Time-gated iterative phase conjugation of reflected wave
Optics and Photonics Congress 2019
Abstract: Light energy needs to be delivered efficiently to a target object for optical bioimaging and photo-therapy. However, multiple light scattering in biological tissues reduce light energy delivered to a target object by means of wave diffusion. Here, we propose an iterative phase conjugation of the time-gated backscattered waves to enhance the efficiency of light energy delivery. Since the proposed method is much faster than the previous methods, it will facilitate the transfer of techniques to the in vivo applications.
1. Introduction
In the field of optical imaging and therapy, where light is used to diagnose or treat disease, it is important to deliver sufficient light energy to a target within the biological tissues. However, the tissues give rise to multiple light scattering and the spatial spread of the propagating waves as they are complex media composed of structures with various refractive indices. For this reason, the light energy delivered to a target object is steeply decreased with the increase of depth.

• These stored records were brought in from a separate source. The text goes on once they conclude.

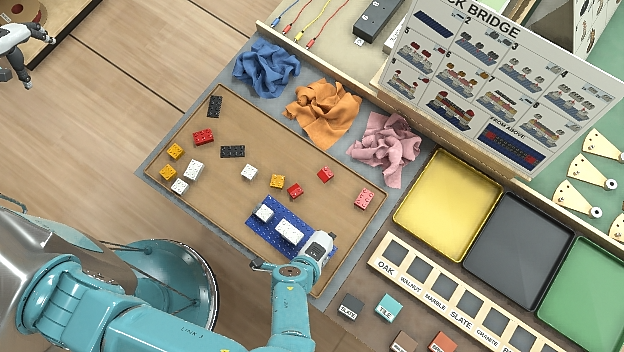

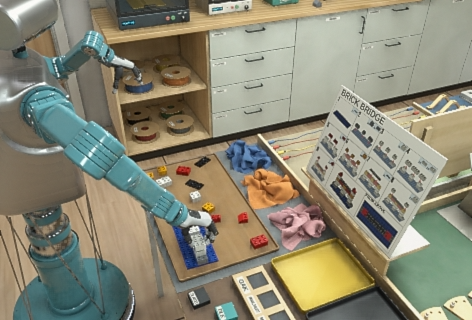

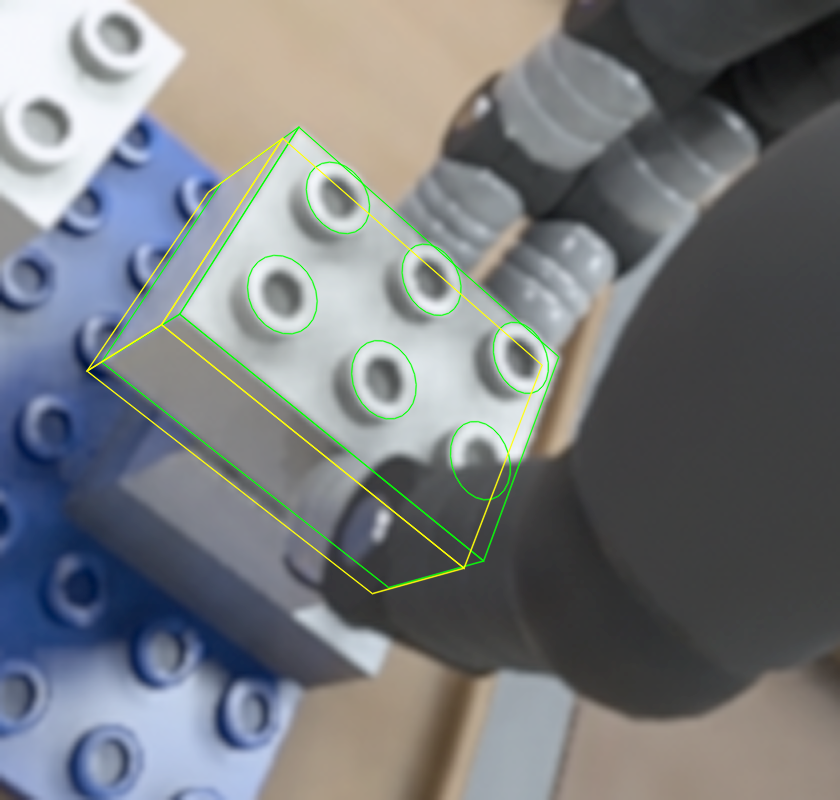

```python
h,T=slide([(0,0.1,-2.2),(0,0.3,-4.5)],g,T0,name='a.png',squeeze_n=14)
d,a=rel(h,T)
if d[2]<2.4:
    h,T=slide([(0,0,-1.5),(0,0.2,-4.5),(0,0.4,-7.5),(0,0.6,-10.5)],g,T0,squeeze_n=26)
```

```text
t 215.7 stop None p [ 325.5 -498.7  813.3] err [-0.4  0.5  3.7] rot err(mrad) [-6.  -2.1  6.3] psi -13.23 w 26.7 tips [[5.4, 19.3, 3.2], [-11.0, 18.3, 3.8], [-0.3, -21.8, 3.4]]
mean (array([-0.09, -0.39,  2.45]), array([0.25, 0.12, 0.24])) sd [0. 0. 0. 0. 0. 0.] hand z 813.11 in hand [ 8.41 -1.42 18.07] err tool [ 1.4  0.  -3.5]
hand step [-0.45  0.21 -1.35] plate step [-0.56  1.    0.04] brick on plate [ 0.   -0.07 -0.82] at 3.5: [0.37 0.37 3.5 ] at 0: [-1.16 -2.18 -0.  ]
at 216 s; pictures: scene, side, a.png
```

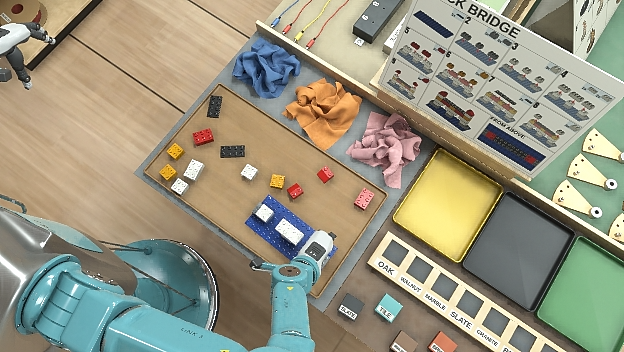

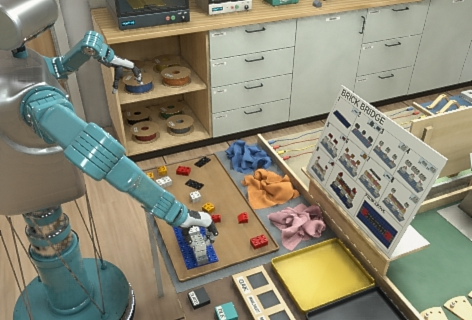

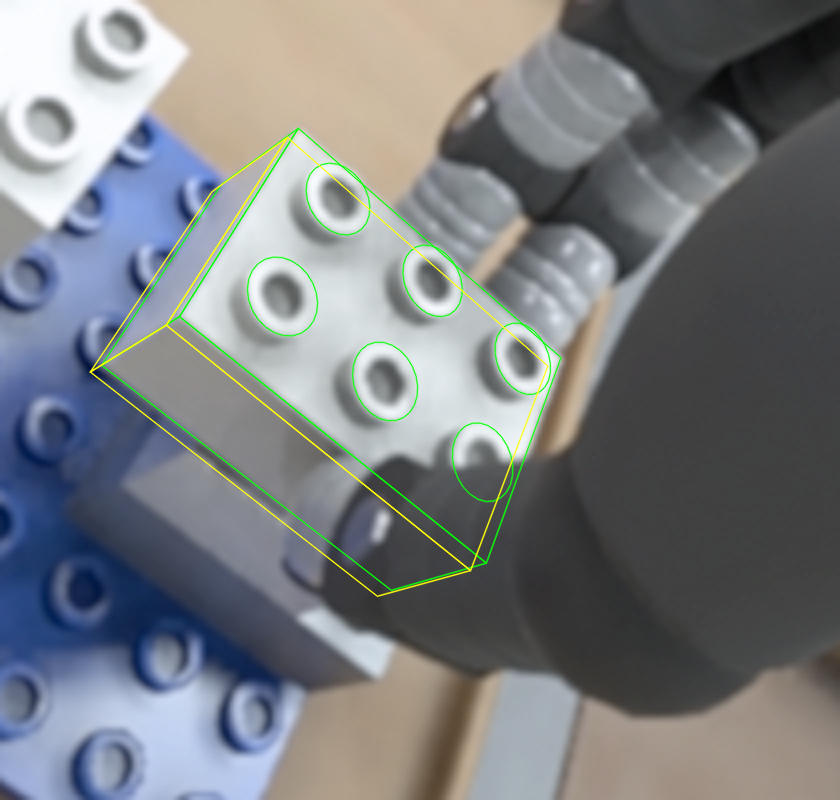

In previous study, we proposed methods of focusing light energy on the target inside the scattering medium by controlling multiple scattering waves [1, 2]. We delivered more than 10 times light energy to the target under the mouse skull without damaging to the skull. However, previous method requires the acquisition of thousands of images to construct the matrix, and the computation time increases exponentially with the increase of view field. Therefore, it is highly vulnerable to vibrations and movements occurring during measurements and computation.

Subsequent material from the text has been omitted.